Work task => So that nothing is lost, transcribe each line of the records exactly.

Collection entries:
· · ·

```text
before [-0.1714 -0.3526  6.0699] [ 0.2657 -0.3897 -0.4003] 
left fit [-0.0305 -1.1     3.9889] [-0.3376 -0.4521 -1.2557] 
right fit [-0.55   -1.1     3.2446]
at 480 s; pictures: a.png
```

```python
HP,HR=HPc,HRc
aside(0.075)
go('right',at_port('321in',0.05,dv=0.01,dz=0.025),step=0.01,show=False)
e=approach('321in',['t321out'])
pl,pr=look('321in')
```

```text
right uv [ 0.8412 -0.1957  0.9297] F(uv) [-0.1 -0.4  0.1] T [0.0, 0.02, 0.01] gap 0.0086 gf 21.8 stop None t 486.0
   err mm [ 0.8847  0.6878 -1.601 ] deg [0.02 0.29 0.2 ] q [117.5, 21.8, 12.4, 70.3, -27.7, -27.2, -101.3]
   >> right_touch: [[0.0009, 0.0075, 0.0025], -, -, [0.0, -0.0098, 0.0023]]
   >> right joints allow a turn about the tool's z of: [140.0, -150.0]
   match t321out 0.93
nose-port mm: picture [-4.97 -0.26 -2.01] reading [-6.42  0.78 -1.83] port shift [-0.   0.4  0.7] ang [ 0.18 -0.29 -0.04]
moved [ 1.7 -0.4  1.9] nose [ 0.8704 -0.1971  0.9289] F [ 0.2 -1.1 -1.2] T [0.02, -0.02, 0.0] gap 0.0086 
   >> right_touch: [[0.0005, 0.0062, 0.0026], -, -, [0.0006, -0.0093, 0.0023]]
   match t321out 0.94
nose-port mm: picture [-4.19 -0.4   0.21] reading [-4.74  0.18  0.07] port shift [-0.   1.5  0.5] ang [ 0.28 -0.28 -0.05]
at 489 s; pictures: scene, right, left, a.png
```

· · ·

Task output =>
```text
before [-0.1714 -0.3526  6.0699] [ 0.2657 -0.3897 -0.4003] 
left fit [-0.0305 -1.1     3.9889] [-0.3376 -0.4521 -1.2557] 
right fit [-0.55   -1.1     3.2446]
at 480 s; pictures: a.png
```

```python
HP,HR=HPc,HRc
aside(0.075)
go('right',at_port('321in',0.05,dv=0.01,dz=0.025),step=0.01,show=False)
e=approach('321in',['t321out'])
pl,pr=look('321in')
```

```text
right uv [ 0.8412 -0.1957  0.9297] F(uv) [-0.1 -0.4  0.1] T [0.0, 0.02, 0.01] gap 0.0086 gf 21.8 stop None t 486.0
   err mm [ 0.8847  0.6878 -1.601 ] deg [0.02 0.29 0.2 ] q [117.5, 21.8, 12.4, 70.3, -27.7, -27.2, -101.3]
   >> right_touch: [[0.0009, 0.0075, 0.0025], -, -, [0.0, -0.0098, 0.0023]]
   >> right joints allow a turn about the tool's z of: [140.0, -150.0]
   match t321out 0.93
nose-port mm: picture [-4.97 -0.26 -2.01] reading [-6.42  0.78 -1.83] port shift [-0.   0.4  0.7] ang [ 0.18 -0.29 -0.04]
moved [ 1.7 -0.4  1.9] nose [ 0.8704 -0.1971  0.9289] F [ 0.2 -1.1 -1.2] T [0.02, -0.02, 0.0] gap 0.0086 
   >> right_touch: [[0.0005, 0.0062, 0.0026], -, -, [0.0006, -0.0093, 0.0023]]
   match t321out 0.94
nose-port mm: picture [-4.19 -0.4   0.21] reading [-4.74  0.18  0.07] port shift [-0.   1.5  0.5] ang [ 0.28 -0.28 -0.05]
at 489 s; pictures: scene, right, left, a.png
```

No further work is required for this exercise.